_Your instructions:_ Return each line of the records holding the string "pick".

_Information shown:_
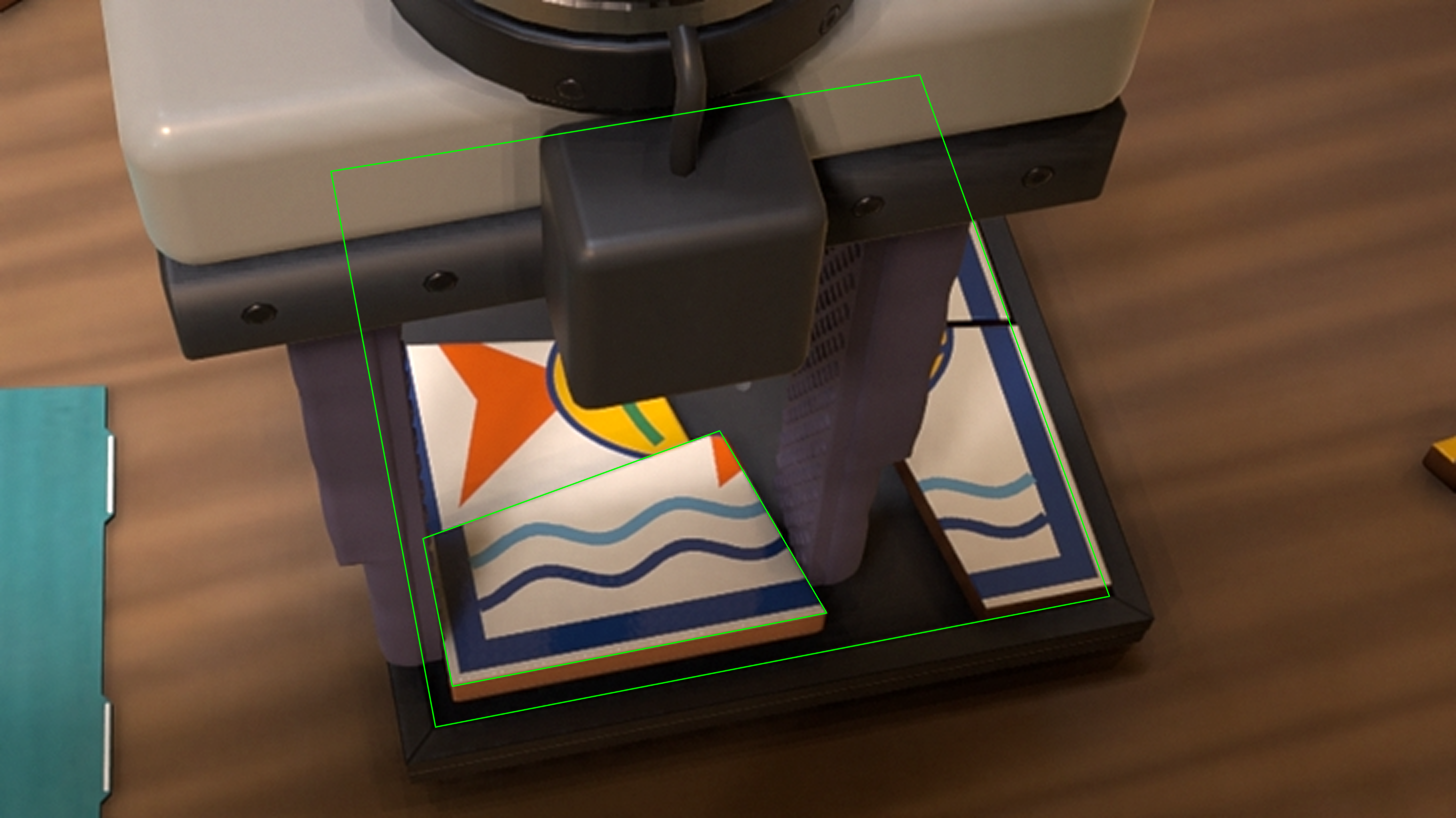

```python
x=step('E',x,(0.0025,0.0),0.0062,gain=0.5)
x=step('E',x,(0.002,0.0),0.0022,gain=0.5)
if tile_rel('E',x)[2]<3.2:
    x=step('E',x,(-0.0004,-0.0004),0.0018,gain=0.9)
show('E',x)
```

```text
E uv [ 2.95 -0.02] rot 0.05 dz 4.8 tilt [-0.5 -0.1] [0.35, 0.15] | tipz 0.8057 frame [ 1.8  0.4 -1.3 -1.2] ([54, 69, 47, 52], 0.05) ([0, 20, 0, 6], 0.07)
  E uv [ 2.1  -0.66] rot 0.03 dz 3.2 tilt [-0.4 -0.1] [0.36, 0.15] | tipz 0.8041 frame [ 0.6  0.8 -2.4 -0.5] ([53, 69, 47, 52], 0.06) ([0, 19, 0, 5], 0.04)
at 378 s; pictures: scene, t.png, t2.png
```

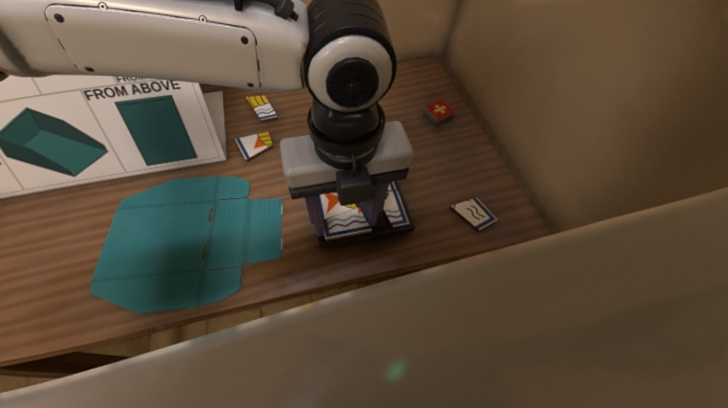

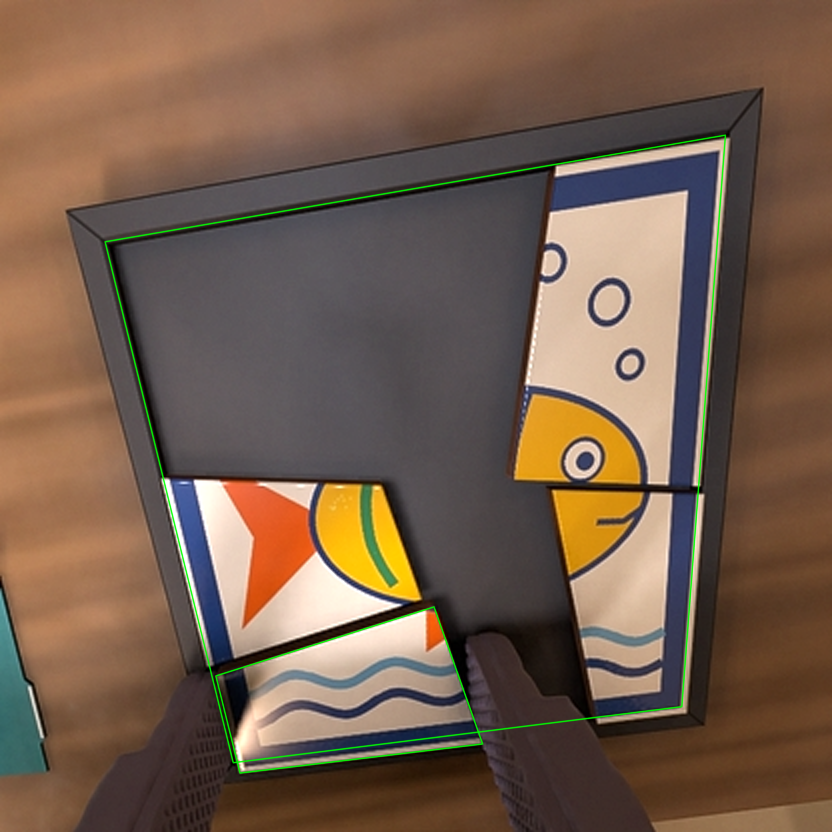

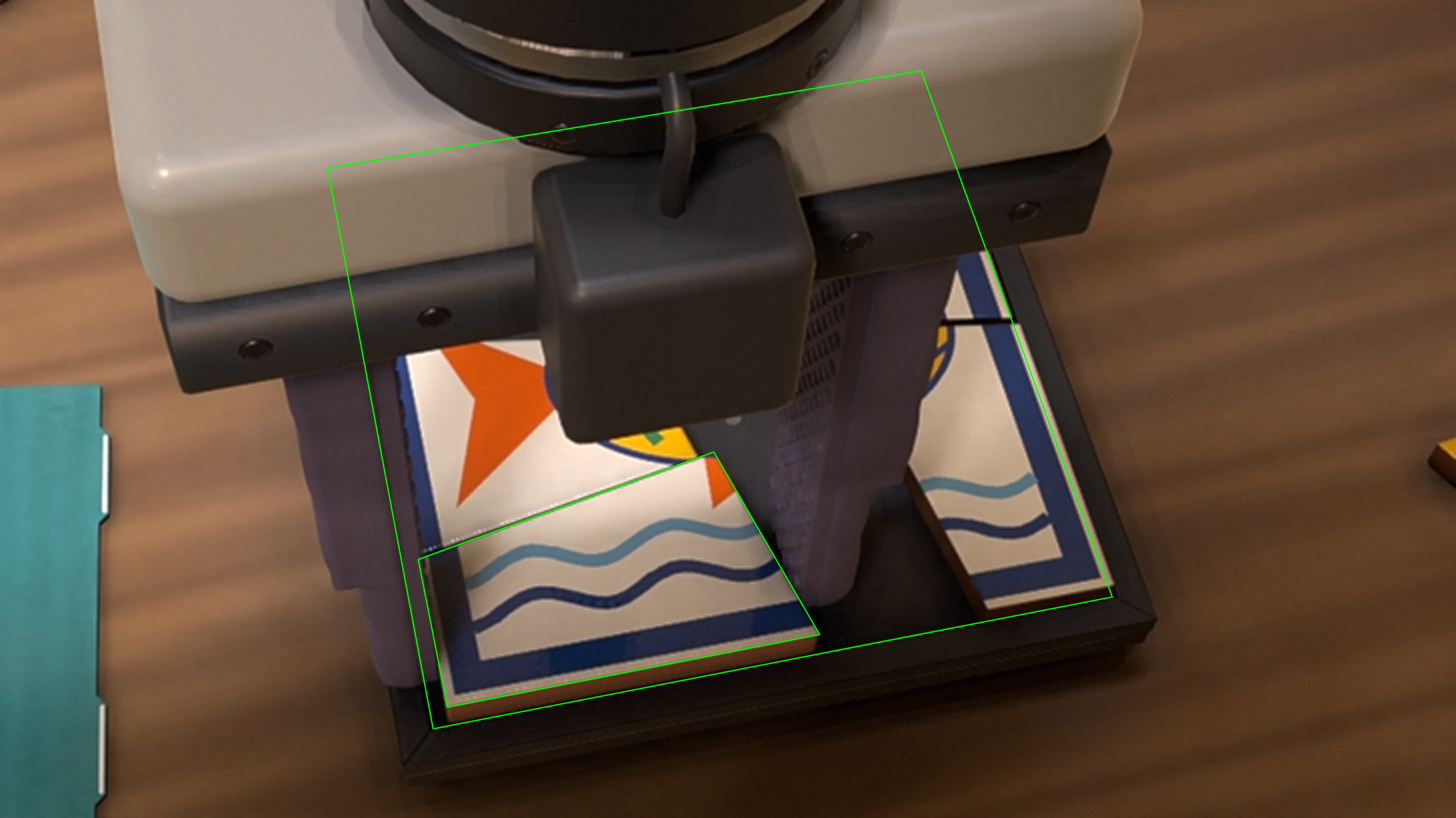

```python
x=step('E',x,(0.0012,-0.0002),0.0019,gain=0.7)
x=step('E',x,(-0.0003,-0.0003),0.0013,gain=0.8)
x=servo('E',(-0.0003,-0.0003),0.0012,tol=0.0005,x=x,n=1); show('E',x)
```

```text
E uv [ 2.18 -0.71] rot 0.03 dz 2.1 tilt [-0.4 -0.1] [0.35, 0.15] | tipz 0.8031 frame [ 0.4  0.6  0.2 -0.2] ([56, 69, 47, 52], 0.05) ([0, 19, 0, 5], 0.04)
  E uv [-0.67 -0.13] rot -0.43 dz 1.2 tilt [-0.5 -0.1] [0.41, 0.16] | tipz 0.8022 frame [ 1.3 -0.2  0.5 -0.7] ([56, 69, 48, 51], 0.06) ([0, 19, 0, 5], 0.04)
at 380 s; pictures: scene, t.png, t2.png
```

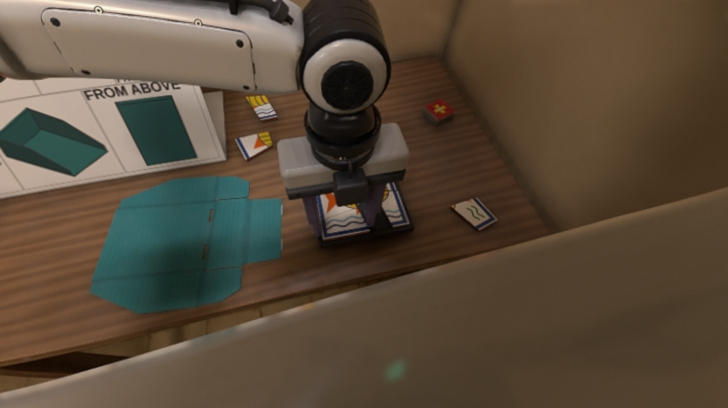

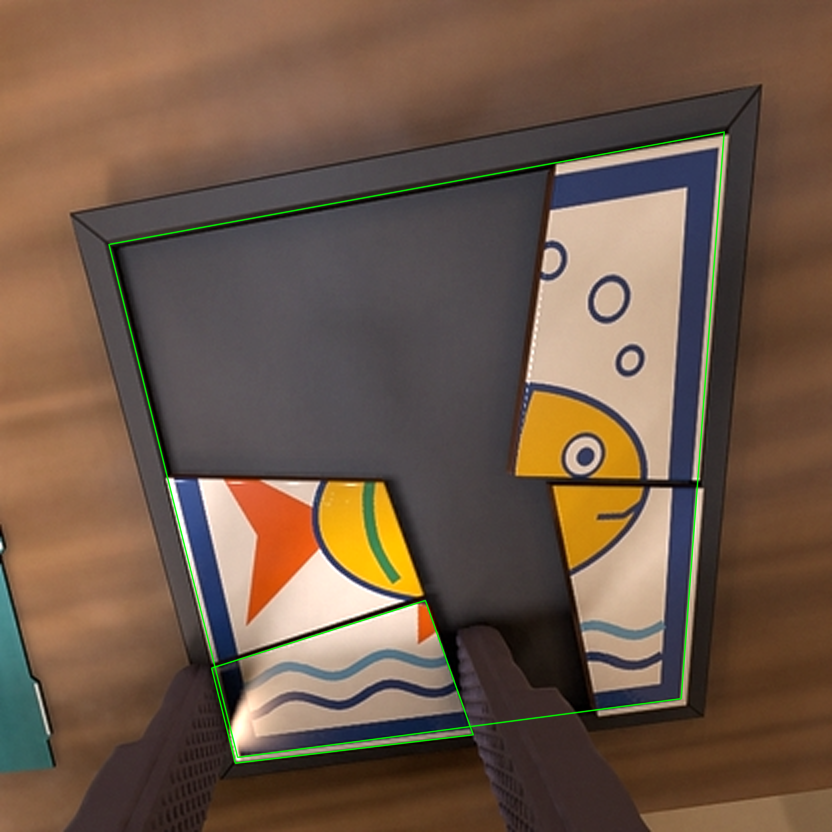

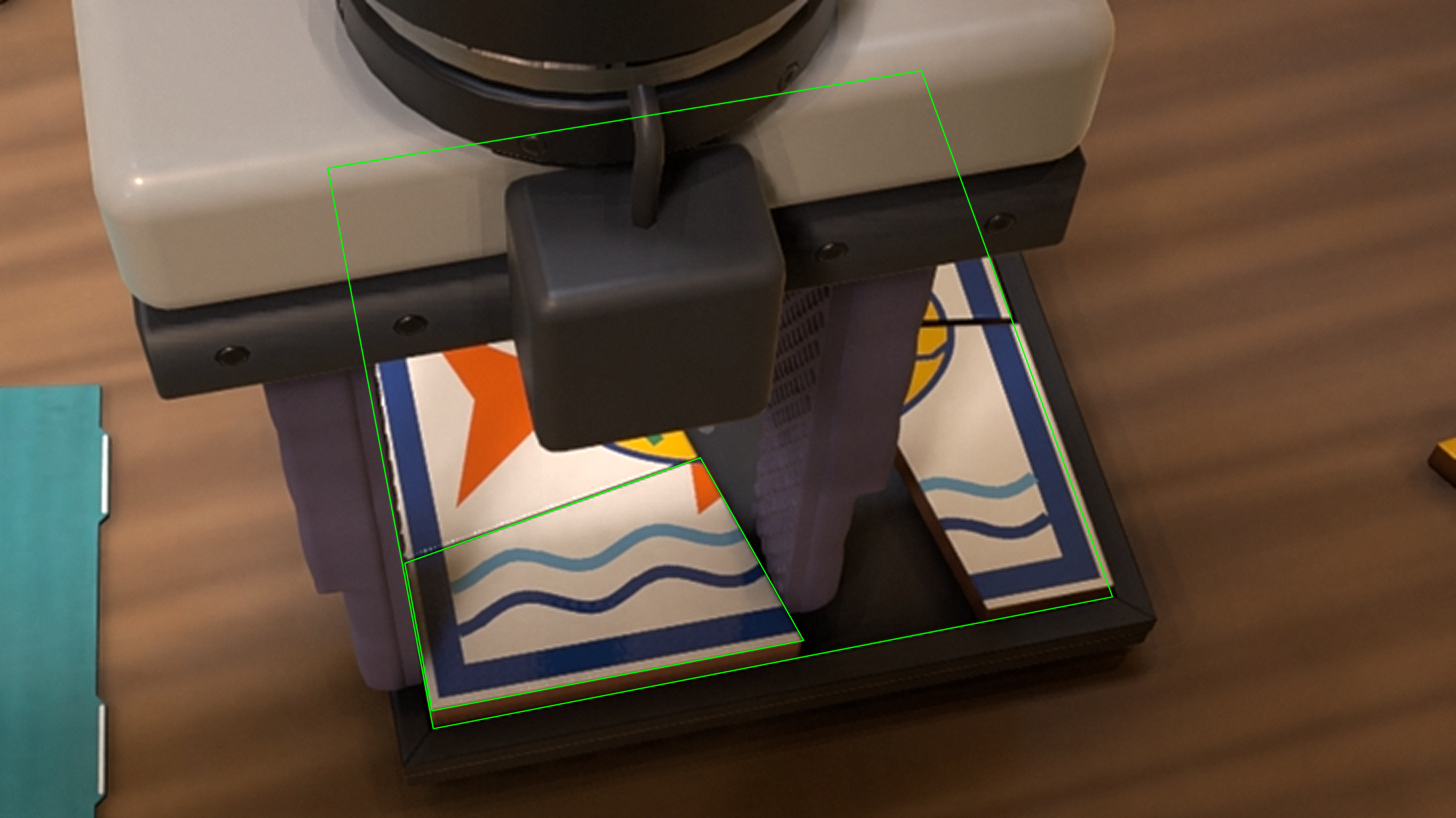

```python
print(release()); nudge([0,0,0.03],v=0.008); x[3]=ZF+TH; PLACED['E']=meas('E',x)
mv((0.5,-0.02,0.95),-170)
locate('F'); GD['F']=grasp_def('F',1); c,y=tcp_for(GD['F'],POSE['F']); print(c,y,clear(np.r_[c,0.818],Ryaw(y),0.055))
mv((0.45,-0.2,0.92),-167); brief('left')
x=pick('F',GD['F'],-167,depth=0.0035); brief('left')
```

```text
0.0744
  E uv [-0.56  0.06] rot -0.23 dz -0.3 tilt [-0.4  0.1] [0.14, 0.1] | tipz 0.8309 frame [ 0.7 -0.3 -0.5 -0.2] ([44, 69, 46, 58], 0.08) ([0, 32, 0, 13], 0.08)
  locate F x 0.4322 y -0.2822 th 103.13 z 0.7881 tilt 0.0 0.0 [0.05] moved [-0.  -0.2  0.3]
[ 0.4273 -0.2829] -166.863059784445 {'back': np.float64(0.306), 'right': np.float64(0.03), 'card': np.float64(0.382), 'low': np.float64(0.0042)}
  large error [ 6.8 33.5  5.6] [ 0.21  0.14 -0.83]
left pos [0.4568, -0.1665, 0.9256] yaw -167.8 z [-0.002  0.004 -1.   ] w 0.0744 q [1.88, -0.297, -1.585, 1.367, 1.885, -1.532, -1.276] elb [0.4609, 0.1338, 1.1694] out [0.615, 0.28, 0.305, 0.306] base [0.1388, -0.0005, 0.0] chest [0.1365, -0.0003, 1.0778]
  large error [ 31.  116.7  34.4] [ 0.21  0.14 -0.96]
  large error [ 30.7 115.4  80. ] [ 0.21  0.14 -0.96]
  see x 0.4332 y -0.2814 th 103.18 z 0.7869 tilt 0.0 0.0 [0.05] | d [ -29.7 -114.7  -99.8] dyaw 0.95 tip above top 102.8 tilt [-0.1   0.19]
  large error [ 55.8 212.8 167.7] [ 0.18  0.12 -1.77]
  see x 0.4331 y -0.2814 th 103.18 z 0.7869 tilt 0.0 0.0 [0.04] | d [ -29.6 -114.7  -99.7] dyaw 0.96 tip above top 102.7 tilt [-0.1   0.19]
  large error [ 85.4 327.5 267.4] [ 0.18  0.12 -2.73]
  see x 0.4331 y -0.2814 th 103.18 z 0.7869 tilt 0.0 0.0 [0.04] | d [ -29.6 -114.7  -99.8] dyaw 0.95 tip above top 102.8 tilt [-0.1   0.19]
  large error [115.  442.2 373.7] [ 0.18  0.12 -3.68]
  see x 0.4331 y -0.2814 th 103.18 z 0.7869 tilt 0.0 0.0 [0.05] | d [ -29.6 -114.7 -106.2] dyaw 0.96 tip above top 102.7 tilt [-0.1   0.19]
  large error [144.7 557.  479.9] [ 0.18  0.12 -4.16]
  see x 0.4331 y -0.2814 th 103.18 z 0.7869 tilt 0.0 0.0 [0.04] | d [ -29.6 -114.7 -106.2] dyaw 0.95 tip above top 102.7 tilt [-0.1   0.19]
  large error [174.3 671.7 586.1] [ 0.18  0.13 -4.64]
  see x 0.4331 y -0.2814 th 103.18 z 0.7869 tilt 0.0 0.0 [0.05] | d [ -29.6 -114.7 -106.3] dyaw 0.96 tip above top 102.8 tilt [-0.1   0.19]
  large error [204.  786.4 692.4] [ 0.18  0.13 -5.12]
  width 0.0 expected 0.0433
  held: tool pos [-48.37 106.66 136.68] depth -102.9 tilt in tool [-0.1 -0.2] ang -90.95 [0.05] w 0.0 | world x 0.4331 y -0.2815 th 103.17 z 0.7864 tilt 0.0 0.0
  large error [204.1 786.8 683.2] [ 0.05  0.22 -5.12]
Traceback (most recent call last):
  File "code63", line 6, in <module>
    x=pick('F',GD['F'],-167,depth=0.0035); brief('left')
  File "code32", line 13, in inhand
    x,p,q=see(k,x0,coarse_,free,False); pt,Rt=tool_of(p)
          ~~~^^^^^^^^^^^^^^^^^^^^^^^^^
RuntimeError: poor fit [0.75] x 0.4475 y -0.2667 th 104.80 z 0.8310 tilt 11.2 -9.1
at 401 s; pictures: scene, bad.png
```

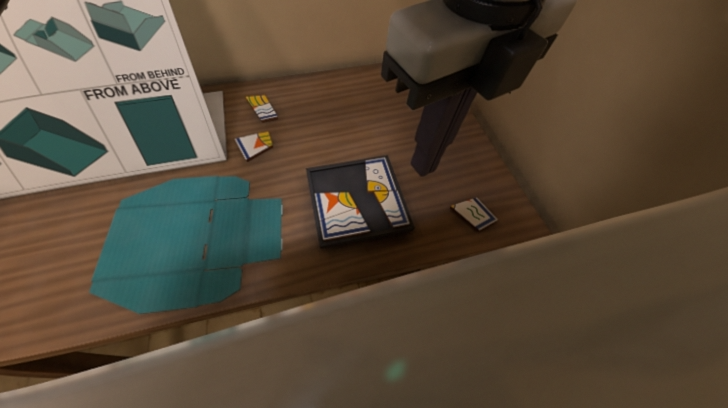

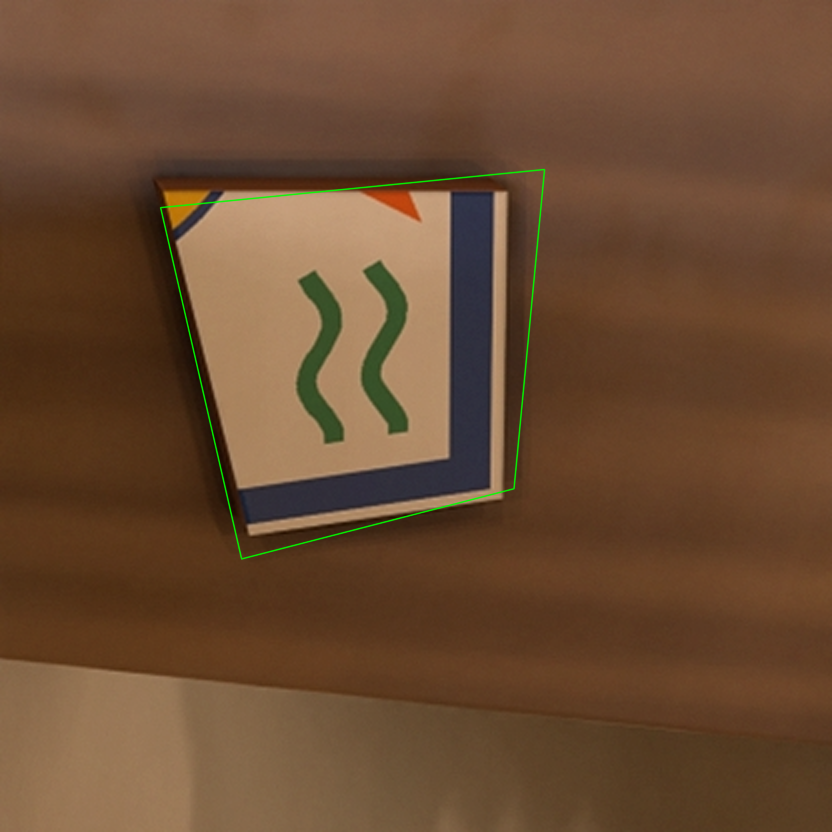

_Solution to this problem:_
x=pick('F',GD['F'],-167,depth=0.0035); brief('left')
    x=pick('F',GD['F'],-167,depth=0.0035); brief('left')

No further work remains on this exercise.